Uzo Aduba on his return to Broadway in the new play “Clyde’s”: “This is my cornerstone”
It’s just a few days before Uzo Aduba begins rehearsals for “Clyde’s,” a new Broadway production from the writer lynn nottage and director Kate Whoriskey.
In the play, Aduba plays the role of Clyde, the owner of a sandwich shop with truck stops occupied by formerly incarcerated people. “Clyde’s”, with a cast that also includes Ron Cephas Jones, Reza Salazar, Young kara and Edmond Donovan, is scheduled to open at Second Stage’s Hayes Theater on November 23. Previews start in less than a month, which feels like a lifetime when planning live entertainment during a pandemic.
“When you’re on Broadway the question that always comes up over your head is how long before we’re told we’re going to close? Aduba tells me over the phone from her home in the New York area. “I’ve never been on a show where it was ‘Shall we even open?’ because the drama is happening so behind the scenes, there is a character bigger than any of us at play here that makes it feel like this is all built on shaky ground.
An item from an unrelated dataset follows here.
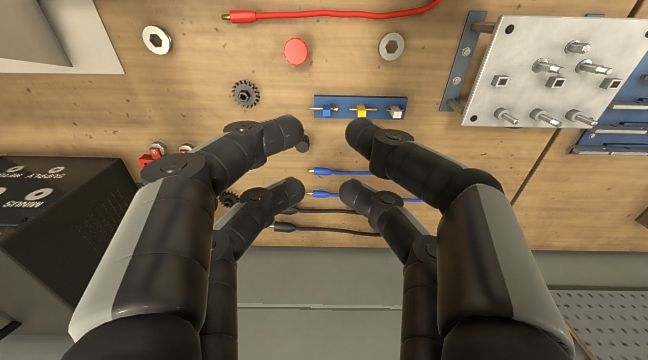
But Aduba hopes “Clyde’s” goes off without a hitch. “I am an optimist in my heart and in my mind,” she says. The play marks the actor’s return to the New York scene after his Off Broadway appearance in “Venice” to Audiences about eight years ago: “My team and I have been looking for something for a long time because it’s my corner stone.”
But Hollywood came to call her soon after “Venice” closed, and her star rose quickly with the premiere of “Orange Is the New Black” in 2013. Aduba’s work as Suzanne “Crazy Eyes Warren won her two Emmys, and last year she scored another win for her portrayal of politician and activist Shirley Chisholm in ‘Mrs. America. ”Most recently, she directed and was Emmy nominated for HBO’s cover of“ In Treatment ”as a therapist juggling her own life and the lives of her patients.
She signed for “Clyde’s” in the spring. In mid-September, the producers released a photo of Aduba’s character. She is standing in an industrial kitchen. Her hair is as tall as it is long. She wears large gold hoops as well as several rings and a necklace that says “DAMN”. She holds a kitchen knife as if using it to file her long blood-red fingernails. “Clyde is a woman who is just trying to be successful,” Aduba says. “She’ll tear your eyes out if she does.” But not for your destruction, but for its own preservation. … That’s the only thing she knows is how to survive.
Broadway also knows how to survive. “This community is resilient, strong and resourceful,” says Aduba, “and we do everything to make sure that not only the cast, team and staff are safe, but the audience is also safe. “
Aduba expects a flood of emotions on opening night. “I’m a mourner,” she says. “I can feel it already.”
She adds, laughing, “I’m going to use Clyde’s fingernails to catch the tears.”
For now, she can’t wait to be back in New York’s Theater District, which she and her friends call “campus.”
“We call the first day of rehearsal the first day of school for a reason,” says Aduba. “We’re in our sweatpants rolling on the floor, voting for who’s gonna be the fairness mp [the liaison between the cast and the Actors’ Equity Assn.], determine if you want to have a 20-minute lunch or an hour-long break.
When the performances begin, on both days of the show, “you and your cast decide whether you are going to have lunch in the lobby or upstairs in your room or maybe go somewhere around the corner and have some sushi”, she says.
“The theater is my family,” continues Aduba. “He was the one who fed me and paid my rent, who insured me and allowed me to flourish artistically. They were and are the people who kept telling me to keep going.
The same can now be said about Broadway – keep it up!